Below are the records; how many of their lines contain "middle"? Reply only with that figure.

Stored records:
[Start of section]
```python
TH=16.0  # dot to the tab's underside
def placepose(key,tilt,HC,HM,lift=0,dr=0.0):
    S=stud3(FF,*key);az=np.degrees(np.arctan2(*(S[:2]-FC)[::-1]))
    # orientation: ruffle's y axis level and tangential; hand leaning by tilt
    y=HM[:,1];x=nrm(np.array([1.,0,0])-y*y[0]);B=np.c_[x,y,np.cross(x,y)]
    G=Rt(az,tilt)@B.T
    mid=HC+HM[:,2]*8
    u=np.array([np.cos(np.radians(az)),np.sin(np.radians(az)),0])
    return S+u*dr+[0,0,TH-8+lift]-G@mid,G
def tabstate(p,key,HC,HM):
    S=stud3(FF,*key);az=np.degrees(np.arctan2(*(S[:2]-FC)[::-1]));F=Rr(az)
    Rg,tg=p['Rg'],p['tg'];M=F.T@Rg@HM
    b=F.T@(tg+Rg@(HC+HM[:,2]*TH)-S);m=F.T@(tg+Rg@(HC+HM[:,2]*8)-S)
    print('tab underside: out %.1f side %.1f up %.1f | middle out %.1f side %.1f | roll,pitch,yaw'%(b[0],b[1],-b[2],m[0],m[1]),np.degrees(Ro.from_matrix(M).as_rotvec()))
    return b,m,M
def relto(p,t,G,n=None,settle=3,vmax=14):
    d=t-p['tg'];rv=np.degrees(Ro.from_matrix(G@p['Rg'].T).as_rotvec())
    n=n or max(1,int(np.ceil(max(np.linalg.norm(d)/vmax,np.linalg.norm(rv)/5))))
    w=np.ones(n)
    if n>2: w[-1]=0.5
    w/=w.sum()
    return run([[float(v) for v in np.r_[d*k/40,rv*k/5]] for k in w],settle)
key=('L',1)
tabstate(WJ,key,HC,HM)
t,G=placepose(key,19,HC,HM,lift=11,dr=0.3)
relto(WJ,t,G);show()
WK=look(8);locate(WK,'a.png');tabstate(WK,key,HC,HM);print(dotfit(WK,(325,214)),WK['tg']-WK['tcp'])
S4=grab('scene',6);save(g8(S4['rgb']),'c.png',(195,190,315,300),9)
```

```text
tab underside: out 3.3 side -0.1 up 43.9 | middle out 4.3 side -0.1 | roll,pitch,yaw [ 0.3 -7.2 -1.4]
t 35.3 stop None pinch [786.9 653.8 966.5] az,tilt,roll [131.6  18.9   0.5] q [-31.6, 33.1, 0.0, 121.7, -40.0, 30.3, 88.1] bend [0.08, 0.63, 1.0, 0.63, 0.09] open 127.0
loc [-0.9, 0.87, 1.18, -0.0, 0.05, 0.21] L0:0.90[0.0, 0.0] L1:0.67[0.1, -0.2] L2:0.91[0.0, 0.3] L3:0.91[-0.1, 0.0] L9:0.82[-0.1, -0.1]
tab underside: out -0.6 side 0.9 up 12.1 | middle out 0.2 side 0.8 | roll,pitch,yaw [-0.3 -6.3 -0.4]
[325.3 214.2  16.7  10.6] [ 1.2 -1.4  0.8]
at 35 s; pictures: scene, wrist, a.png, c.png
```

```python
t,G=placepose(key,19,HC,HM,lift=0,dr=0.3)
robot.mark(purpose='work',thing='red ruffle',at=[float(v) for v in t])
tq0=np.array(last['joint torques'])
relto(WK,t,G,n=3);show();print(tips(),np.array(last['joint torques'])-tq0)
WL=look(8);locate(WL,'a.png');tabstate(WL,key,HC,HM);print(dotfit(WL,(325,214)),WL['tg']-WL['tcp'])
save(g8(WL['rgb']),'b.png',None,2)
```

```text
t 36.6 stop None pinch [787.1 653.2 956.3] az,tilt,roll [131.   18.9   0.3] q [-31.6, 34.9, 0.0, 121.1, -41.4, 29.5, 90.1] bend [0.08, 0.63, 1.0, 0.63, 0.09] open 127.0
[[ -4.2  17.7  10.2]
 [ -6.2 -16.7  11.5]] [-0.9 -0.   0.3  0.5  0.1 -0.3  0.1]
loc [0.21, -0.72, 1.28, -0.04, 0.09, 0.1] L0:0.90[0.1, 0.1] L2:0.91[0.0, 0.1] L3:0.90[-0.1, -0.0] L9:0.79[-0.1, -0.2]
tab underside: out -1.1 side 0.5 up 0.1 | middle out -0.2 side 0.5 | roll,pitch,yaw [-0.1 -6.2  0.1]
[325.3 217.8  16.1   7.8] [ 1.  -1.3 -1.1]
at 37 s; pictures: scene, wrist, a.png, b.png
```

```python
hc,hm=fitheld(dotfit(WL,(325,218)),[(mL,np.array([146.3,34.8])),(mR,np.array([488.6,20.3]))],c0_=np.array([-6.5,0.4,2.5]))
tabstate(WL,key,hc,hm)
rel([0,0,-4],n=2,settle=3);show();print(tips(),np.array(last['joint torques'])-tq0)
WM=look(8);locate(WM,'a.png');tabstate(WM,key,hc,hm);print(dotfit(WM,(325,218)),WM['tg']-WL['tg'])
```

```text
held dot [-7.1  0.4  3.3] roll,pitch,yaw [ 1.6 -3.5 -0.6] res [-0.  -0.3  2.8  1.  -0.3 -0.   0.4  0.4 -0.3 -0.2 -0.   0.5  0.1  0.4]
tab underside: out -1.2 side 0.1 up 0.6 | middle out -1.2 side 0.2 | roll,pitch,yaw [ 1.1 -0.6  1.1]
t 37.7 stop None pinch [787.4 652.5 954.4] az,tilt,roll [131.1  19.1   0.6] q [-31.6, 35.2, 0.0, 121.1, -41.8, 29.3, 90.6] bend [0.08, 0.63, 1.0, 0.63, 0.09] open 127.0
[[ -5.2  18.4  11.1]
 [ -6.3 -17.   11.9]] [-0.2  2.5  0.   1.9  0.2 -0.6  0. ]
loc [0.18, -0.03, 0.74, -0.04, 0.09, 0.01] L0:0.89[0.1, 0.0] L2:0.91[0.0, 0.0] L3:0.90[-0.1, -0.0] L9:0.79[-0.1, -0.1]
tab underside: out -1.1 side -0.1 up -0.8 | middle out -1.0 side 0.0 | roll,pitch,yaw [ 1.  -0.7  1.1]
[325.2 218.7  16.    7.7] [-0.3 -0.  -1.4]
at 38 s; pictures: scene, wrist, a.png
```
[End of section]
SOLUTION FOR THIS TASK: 6